Social distancing is working some places better than others in Boulder County, and one of the spots where the concept appears to be a failure is the popular Hessie trailhead just west of Eldora.
Nederland Mayor Kristopher Larsen said that the past weekend saw overflowing parking, crowds of people vying for space on the out-and-back trail, and a situation that did not conform in any way to the stay-at-home directive under which all Coloradans are asked to follow through April 26 due to the new coronavirus.
Larsen said he has been pressing the U.S. Forest Service to close down the Hessie Trail until the COVID-19 restrictions are lifted, but it does not appear that’s going to happen. Not only does it raise distancing concerns at the trail, he said, but many of those people, from all over the metro area, are then coming into town.
In an email, Arapaho and Roosevelt National Forests spokesperson Reid Armstrong stated, “We have been in close communication with the Sheriff, county and town about trailhead crowding concerns.
“Potential actions that could be considered are a county road closure or to enforce a parking restriction on the county roads, for example when trailhead parking fills up.
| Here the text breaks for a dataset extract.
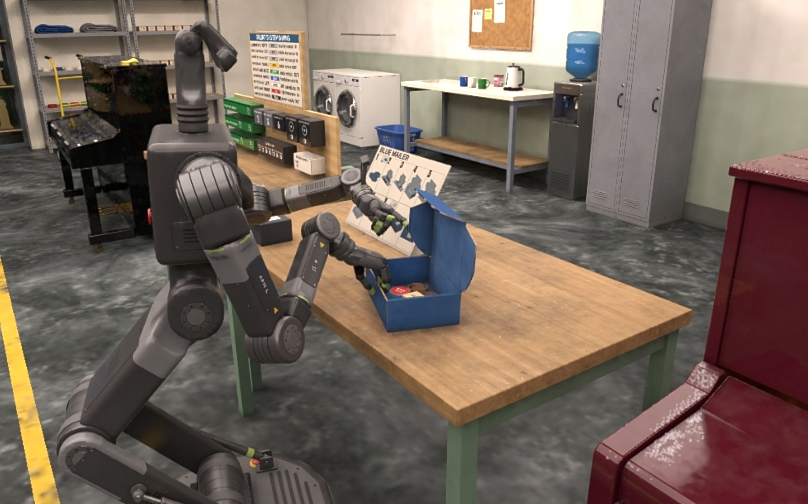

For that reason, I would like to refer you to the Sheriff’s Office for more information.”
Acting Regional Forester Jennifer Eberlien on Tuesday had issued an order to temporarily close developed recreation sites and an order to implement fire restrictions within the Forest Service’s Rocky Mountain Region, but that left trails and parking areas open to public use.
Boulder County Sheriff’s Cmdr. Lance Enholm said the Hessie Trailhead situation is somewhat challenging, in that it actually includes land owned by both the U.S. Forest Service and Boulder County Parks and Open Space.
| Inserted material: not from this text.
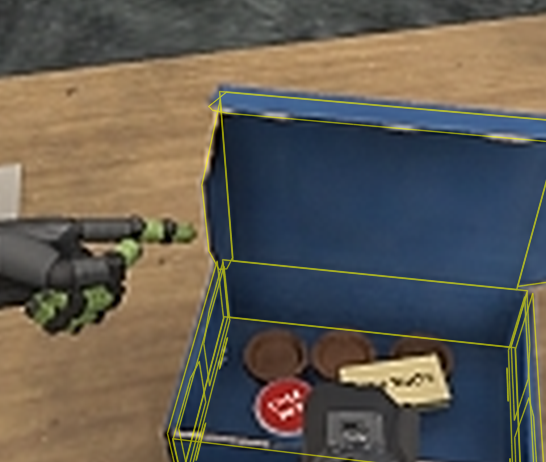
“It’s a complicated area. The ownership doesn’t belong to just one,” Enholm said. “I’m looking at a picture right now of a line of cars that parked up above Eldora (on the weekend of April 4-5), near Hessie. They’re illegally blocking a lane of traffic.”
The sheriff’s office in recent days engaged in talks with Boulder County Parks And Open Space, the Forest Service and Boulder County Transportation, to see what could be done to better manage the number of people going to the Hessie Trail area.
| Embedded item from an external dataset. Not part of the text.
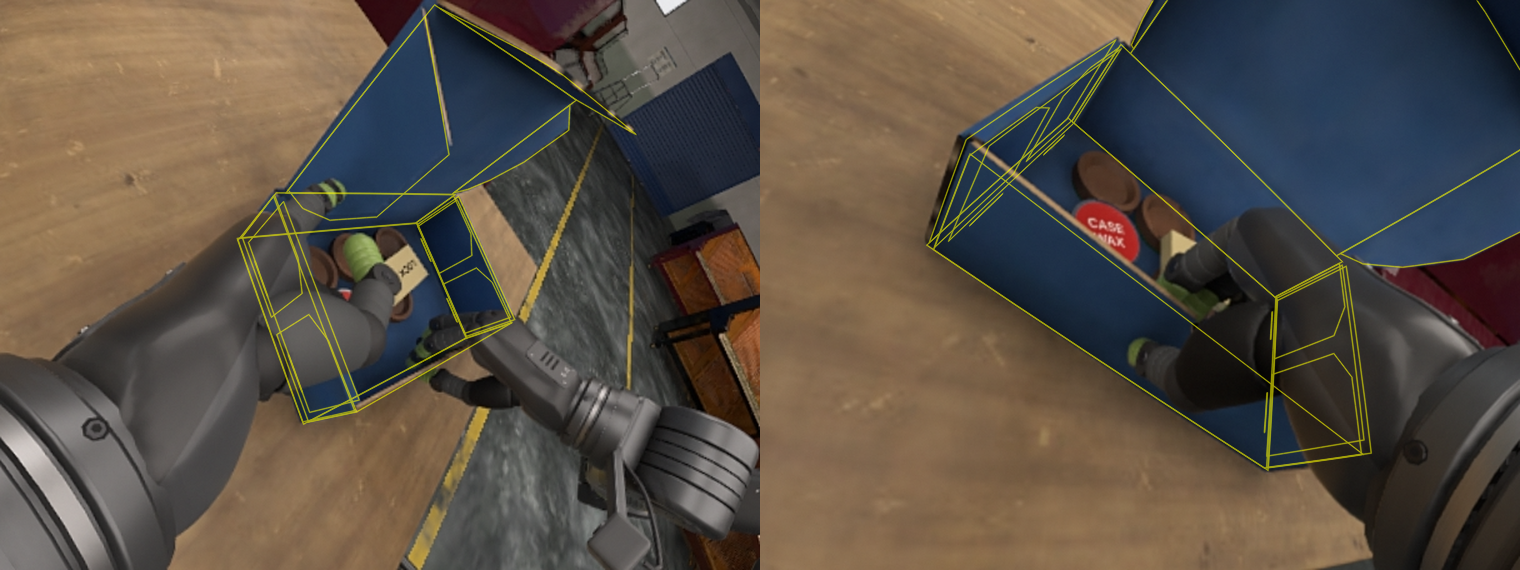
However, Enholm added, “This isn’t an issue just limited to Hessie. We’ve got it on Flagstaff, and Walker Ranch and Rabbit Mountain, and some of the other areas to the north, like Brainard Lake, for example.”
A solution, he said, was needed for all the areas where people are heading to get in their exercise, despite having been told by Gov. Jared Polis to do so as close as possible to home.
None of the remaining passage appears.